Raspberry Pi has launched the AI HAT+ 2, bringing generative AI capabilities to the Pi 5 via a Hailo-10H accelerator that delivers 40 TOPS of INT4 performance. The interesting thing with this updated model though is the 8GB of dedicated on-board RAM, which allows you to run large language models and vision-language models locally without eating into your Pi 5’s system memory. I imagine that in itself is likely a big chunk of the price tag, though perhaps these were sourced early enough!

For those keeping track, this is the third iteration of AI HATs from Raspberry Pi. The original AI Kit came with the Hailo-8L (13 TOPS), then we got the AI HAT+ in both 13 TOPS and 26 TOPS variants, and now this.
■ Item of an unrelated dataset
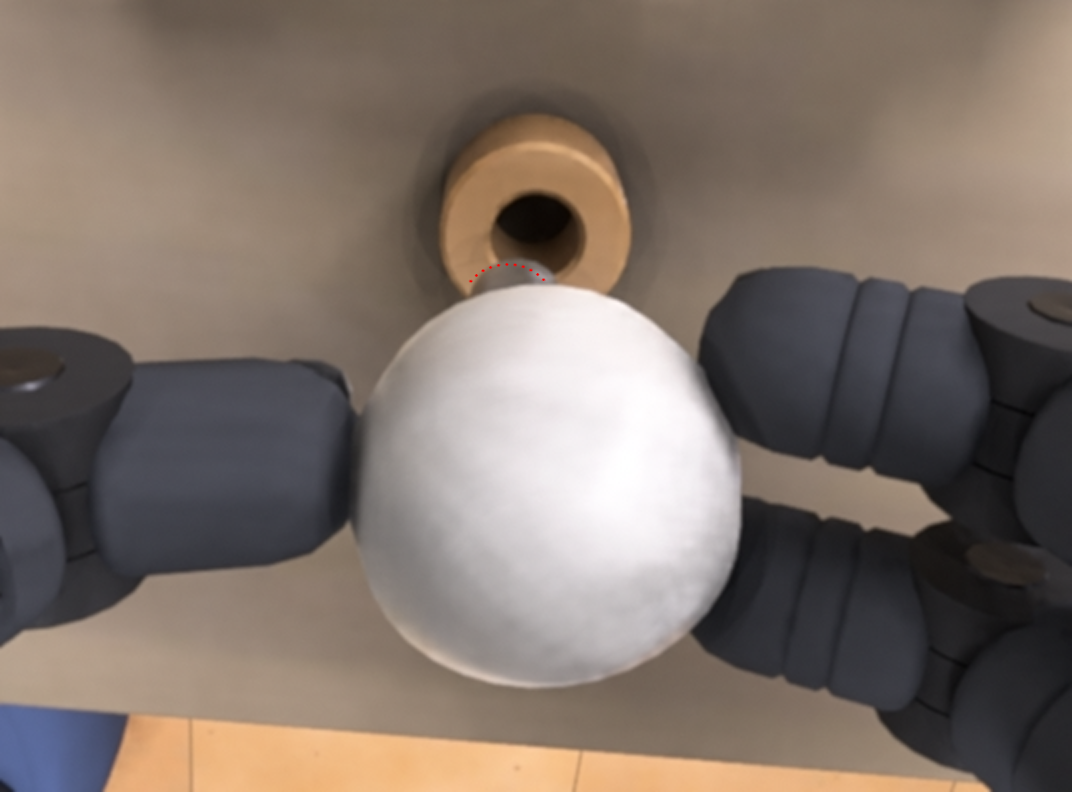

The computer vision performance on the AI HAT+ 2 is comparable to the 26 TOPS variant thanks to that on-board RAM, though the focus here is clearly on running generative AI models.
What Can It Run?
At launch, you’ll be able to install models like DeepSeek-R1-Distill (1.5B parameters), Llama3.2 (1B), and a few Qwen variants (1.5B). These are small compared to cloud-based LLMs like ChatGPT which run anywhere from 500 billion to 2 trillion parameters, but that’s the tradeoff for running everything locally. Raspberry Pi’s demo videos show the Qwen2 model handling basic questions, Qwen2.5-Coder tackling coding tasks, and even a VLM describing camera stream scenes.
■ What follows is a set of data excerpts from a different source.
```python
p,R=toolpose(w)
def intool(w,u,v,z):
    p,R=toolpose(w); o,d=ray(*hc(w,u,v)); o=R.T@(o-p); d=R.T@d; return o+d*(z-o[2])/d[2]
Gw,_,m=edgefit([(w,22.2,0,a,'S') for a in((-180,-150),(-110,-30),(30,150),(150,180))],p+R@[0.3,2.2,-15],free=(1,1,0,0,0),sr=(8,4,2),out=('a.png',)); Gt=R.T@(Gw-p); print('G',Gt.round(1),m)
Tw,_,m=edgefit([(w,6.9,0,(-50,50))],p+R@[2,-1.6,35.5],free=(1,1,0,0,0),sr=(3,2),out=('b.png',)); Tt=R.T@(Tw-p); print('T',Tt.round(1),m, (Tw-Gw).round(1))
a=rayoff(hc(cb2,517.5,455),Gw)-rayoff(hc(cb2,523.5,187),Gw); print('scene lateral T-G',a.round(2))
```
The smaller parameter counts mean these models aren’t trying to match the knowledge of larger cloud models. Instead, they’re designed to work within constrained datasets, which you can customize through LoRA-based fine-tuning using Hailo’s Dataflow Compiler.

Pricing and Availability
The AI HAT+ 2 is available now at $130 (plus taxes/shipping depending on your reseller, for example it’s £124.80 at The Pi Hut). It connects via the Pi 5’s PCIe interface and integrates with the camera software stack, so if you’re already using rpicam-apps, things should work without additional configuration.
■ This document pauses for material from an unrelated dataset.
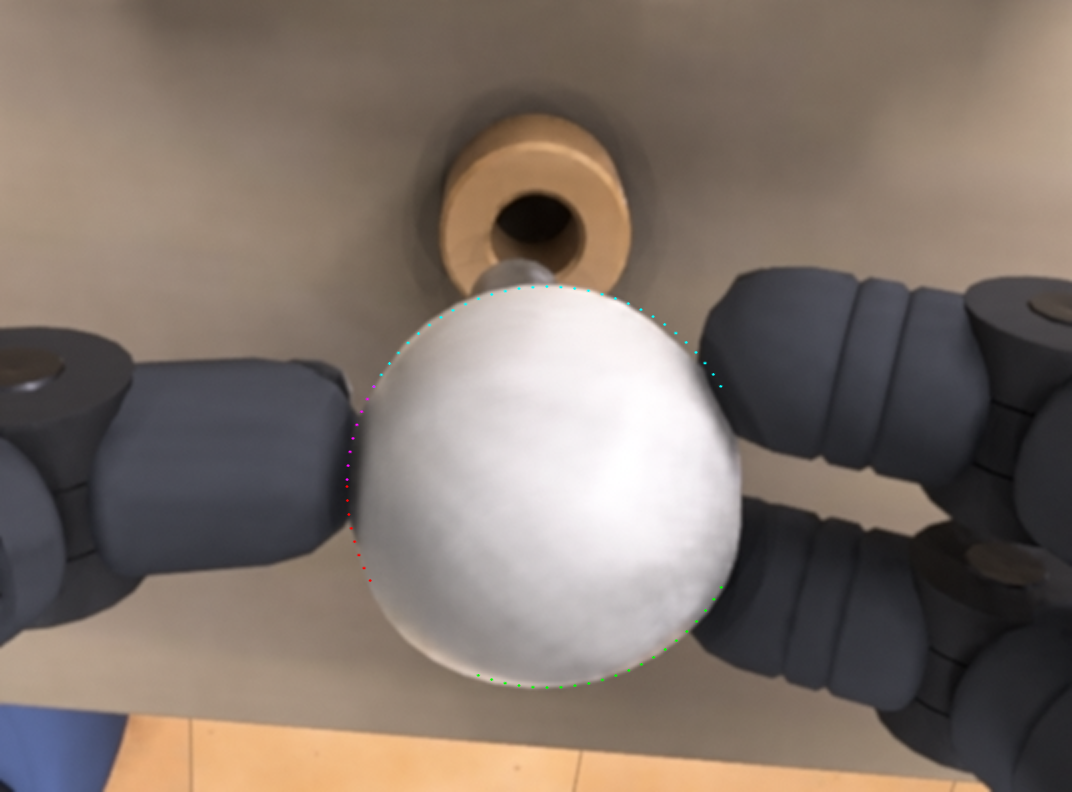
The board ships with a 16mm stacking header, spacers, screws, and a heatsink (which you’ll want to install if you’re running intensive workloads to avoid thermal throttling).
Will I be testing one? Probably not. I’ve said it before with the previous AI HATs and I’ll say it again.. I don’t have much personal interest in this side of things, so I’ll leave the tinkering to those who actually have use cases for it. If you do grab one though, I’d be curious to hear what you end up using it for. I’ll stick to my Claude subscription. For now.
You can find your local reseller on the Raspberry Pi AI HAT+ 2 product page, and Hailo’s GitHub repo has examples and demos for getting started with vision and generative AI applications.